Per questo abbiamo chiamato in queste settimane alla mobilitazione per far fallire attraverso il boicottaggio e il non voto i referendum reazionari del 21 giugno. L ’accorpamento tra secondo turno delle amministrative e referendum, rappresentano un pericolo in più che richiede a questo punto una vera e propria campagna di dissuasione dall’andare al voto. Combattere e battere le misure reazionarie è il primo passo per cercare di avviare una controtendenza di classe e democratica nel nostro paese. I risultati elettorali ci dicono che questo è possibile e necessario.

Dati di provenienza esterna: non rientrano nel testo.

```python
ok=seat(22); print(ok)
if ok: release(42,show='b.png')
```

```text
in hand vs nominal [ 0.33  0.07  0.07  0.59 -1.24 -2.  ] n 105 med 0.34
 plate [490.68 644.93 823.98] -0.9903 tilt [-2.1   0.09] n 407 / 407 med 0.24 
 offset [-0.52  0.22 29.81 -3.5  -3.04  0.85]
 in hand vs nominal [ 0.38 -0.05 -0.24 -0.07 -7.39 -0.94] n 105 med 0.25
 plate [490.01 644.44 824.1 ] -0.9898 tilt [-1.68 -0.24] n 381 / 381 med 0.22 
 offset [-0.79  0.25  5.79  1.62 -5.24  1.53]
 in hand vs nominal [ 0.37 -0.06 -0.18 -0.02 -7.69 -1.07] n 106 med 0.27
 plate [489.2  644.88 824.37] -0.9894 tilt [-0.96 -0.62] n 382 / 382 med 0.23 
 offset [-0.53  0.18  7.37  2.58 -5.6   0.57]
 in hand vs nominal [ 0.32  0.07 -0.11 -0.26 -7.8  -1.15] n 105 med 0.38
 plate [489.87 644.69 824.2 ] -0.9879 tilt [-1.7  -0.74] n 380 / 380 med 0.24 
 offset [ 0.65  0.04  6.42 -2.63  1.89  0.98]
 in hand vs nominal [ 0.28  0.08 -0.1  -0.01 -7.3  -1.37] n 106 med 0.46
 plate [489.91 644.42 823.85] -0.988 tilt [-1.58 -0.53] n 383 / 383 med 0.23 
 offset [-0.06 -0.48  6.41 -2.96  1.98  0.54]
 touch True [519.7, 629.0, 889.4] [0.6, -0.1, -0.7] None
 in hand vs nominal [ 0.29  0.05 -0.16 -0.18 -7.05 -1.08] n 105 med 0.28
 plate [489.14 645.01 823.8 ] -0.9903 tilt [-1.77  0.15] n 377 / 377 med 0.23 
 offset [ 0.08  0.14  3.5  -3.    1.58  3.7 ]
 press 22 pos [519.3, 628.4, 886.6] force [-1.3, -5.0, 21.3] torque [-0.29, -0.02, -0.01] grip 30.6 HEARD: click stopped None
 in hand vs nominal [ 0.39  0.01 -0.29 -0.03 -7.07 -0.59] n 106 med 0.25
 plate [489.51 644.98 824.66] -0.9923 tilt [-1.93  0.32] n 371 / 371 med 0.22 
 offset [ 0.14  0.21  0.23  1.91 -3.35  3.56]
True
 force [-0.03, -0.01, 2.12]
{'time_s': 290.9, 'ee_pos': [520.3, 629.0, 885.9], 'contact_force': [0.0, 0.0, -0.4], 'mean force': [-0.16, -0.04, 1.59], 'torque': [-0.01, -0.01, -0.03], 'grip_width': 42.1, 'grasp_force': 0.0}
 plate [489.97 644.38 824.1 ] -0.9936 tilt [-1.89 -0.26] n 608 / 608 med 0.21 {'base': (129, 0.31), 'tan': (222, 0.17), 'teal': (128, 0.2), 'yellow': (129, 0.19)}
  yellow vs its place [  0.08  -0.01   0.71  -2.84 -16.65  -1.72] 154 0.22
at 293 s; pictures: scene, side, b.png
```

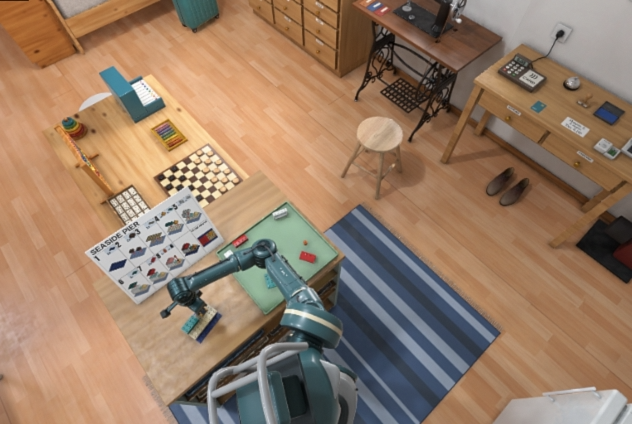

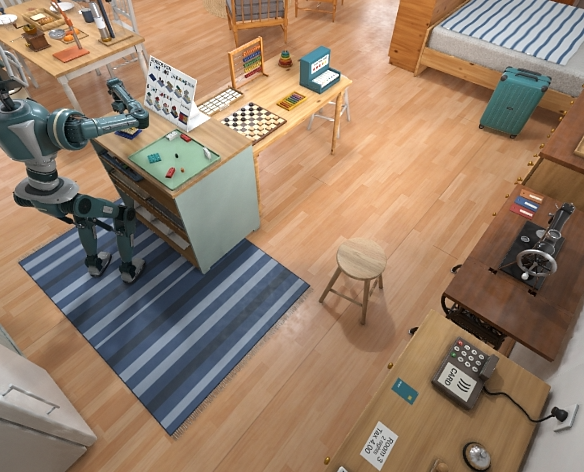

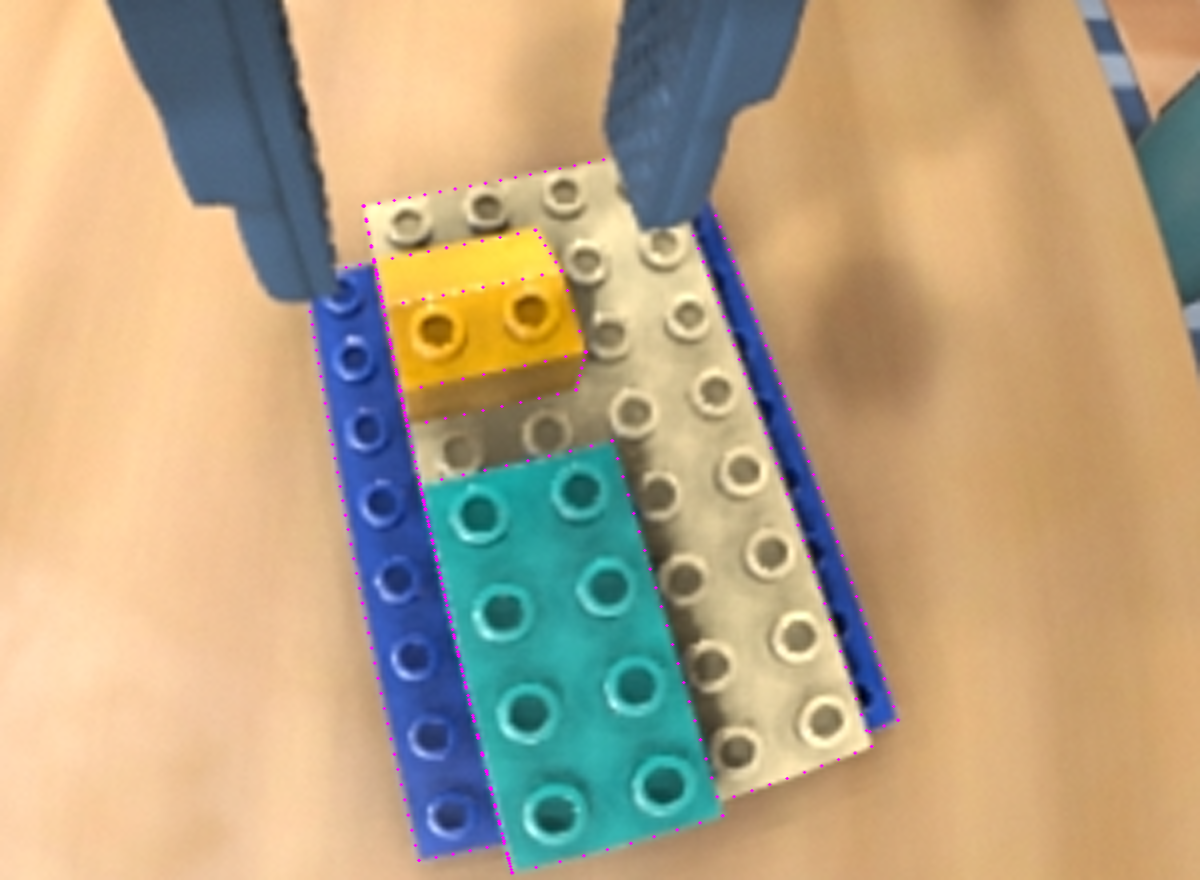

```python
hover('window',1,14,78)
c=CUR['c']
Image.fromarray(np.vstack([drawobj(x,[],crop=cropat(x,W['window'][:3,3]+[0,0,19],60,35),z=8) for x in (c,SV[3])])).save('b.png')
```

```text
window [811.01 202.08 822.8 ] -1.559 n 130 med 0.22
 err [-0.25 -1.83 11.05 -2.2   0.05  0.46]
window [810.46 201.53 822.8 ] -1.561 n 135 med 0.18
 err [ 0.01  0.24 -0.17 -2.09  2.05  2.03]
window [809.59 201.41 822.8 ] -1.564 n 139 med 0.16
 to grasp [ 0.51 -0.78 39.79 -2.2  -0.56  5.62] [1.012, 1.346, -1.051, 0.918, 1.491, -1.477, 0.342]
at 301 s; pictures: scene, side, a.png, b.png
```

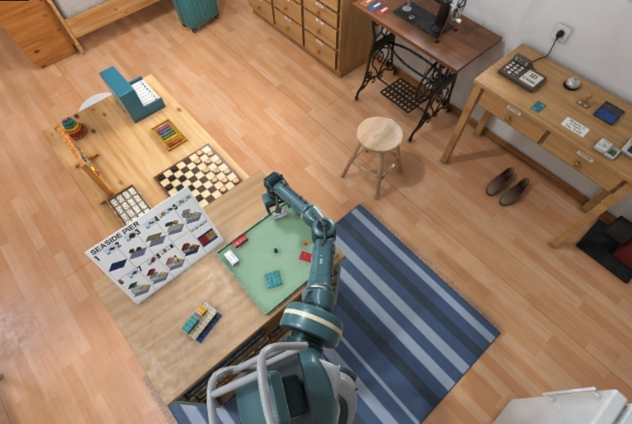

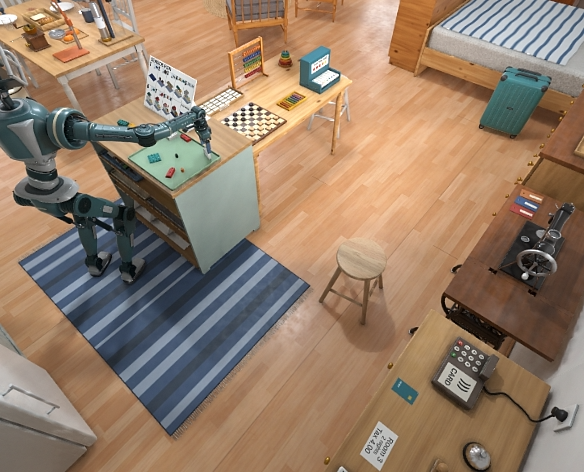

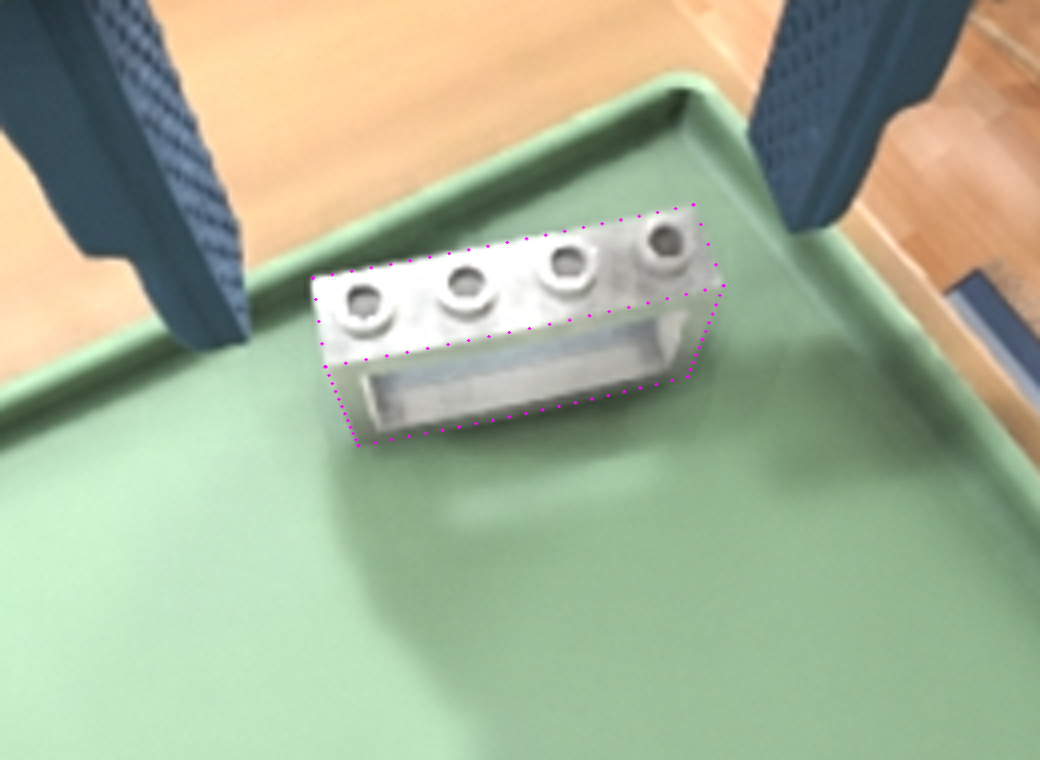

Nel mese di maggio è morto un grande scrittore progressista uruguayano, Mario Benedetti. In un epitaffio è stato definito come un “estremista dell’ottimismo” nonostante avesse attraversato tutti i momenti bui del suo paese. Abbiamo la pretesa di dichiararci oggi degli “estremisti dell’ottimismo” e non nascondiamo affatto l’idea che questa chiave di lettura debba cominciare a contaminare positivamente anche i comunisti e la sinistra anticapitalista nel nostro paese.